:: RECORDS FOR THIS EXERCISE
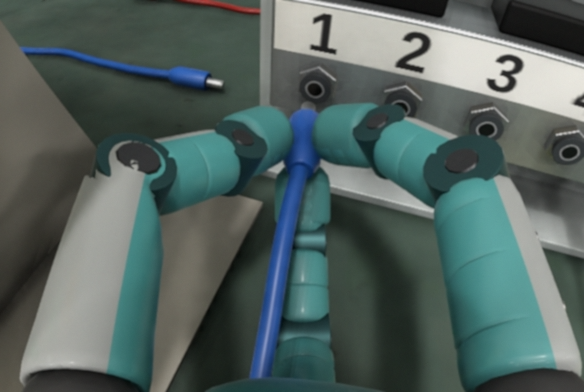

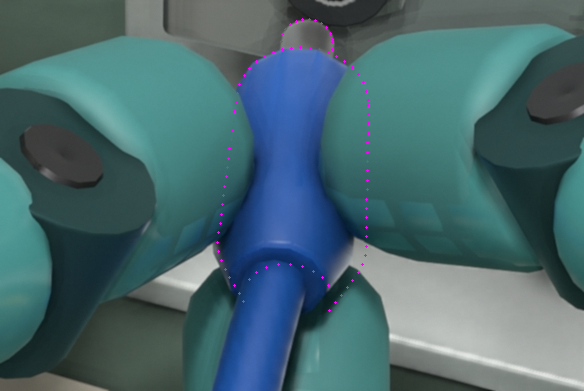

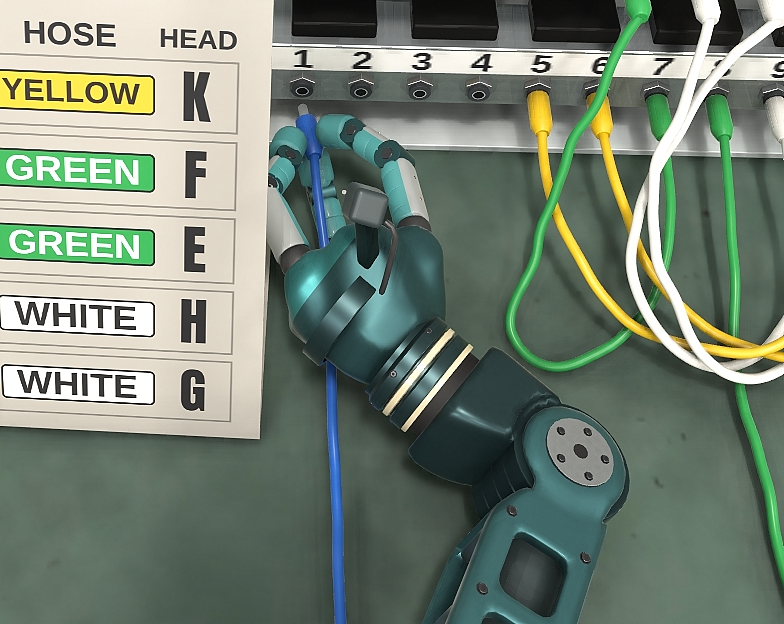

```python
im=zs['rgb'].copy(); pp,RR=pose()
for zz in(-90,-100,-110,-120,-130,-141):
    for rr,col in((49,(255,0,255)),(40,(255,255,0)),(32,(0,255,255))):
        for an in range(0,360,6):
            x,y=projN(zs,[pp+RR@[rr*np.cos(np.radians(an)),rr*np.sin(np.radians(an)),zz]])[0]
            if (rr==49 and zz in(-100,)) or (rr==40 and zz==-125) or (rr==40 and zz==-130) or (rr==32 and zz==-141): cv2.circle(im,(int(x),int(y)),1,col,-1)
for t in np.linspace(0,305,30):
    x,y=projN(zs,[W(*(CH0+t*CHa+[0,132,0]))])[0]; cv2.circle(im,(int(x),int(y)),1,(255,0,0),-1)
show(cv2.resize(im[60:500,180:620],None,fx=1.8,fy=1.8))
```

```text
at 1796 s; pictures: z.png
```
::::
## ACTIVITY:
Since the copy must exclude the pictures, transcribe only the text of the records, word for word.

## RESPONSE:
```python
im=zs['rgb'].copy(); pp,RR=pose()
for zz in(-90,-100,-110,-120,-130,-141):
    for rr,col in((49,(255,0,255)),(40,(255,255,0)),(32,(0,255,255))):
        for an in range(0,360,6):
            x,y=projN(zs,[pp+RR@[rr*np.cos(np.radians(an)),rr*np.sin(np.radians(an)),zz]])[0]
            if (rr==49 and zz in(-100,)) or (rr==40 and zz==-125) or (rr==40 and zz==-130) or (rr==32 and zz==-141): cv2.circle(im,(int(x),int(y)),1,col,-1)
for t in np.linspace(0,305,30):
    x,y=projN(zs,[W(*(CH0+t*CHa+[0,132,0]))])[0]; cv2.circle(im,(int(x),int(y)),1,(255,0,0),-1)
show(cv2.resize(im[60:500,180:620],None,fx=1.8,fy=1.8))
```

```text
at 1796 s; pictures: z.png
```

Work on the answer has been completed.